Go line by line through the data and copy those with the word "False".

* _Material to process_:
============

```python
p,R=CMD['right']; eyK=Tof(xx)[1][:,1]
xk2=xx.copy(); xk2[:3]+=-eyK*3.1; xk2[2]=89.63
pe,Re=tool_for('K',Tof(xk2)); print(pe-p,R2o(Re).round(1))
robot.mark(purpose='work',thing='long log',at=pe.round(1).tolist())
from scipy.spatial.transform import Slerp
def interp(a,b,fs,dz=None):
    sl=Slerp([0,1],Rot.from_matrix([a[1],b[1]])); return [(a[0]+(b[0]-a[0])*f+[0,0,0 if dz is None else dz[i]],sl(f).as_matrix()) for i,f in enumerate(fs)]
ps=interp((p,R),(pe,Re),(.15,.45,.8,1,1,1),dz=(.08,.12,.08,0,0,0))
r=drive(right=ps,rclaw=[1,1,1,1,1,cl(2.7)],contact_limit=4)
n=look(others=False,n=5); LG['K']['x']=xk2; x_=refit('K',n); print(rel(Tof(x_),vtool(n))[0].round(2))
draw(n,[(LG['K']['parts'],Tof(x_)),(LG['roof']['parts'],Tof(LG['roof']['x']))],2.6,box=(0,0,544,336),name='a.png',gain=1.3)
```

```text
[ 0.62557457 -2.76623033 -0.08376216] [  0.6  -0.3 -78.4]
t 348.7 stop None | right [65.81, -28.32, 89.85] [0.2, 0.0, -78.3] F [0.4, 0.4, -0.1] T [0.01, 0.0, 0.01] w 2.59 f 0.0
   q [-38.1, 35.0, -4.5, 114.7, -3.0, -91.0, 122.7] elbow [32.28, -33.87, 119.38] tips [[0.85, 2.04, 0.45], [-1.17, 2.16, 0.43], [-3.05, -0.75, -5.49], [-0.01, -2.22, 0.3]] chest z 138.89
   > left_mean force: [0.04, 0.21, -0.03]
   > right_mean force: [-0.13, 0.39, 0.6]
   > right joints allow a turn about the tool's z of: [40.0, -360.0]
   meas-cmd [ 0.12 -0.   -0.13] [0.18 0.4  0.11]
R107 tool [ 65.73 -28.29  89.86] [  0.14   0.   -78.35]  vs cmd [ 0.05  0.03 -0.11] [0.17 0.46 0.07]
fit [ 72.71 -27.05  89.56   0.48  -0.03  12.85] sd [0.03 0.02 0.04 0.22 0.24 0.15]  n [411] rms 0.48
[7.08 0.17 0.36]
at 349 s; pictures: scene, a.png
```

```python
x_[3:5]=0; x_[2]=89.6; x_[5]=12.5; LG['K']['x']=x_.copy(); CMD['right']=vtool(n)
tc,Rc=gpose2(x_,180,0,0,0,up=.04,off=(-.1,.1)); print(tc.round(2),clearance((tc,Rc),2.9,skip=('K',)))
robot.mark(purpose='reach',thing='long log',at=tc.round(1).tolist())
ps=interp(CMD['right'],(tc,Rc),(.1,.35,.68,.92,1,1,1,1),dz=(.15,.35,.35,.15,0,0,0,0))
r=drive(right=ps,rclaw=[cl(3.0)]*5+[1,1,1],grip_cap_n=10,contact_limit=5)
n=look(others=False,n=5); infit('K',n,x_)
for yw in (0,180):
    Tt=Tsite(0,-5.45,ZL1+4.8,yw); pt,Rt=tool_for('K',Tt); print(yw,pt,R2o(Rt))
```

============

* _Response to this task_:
n=look(others=False,n=5); LG['K']['x']=xk2; x_=refit('K',n); print(rel(Tof(x_),vtool(n))[0].round(2))
n=look(others=False,n=5); infit('K',n,x_)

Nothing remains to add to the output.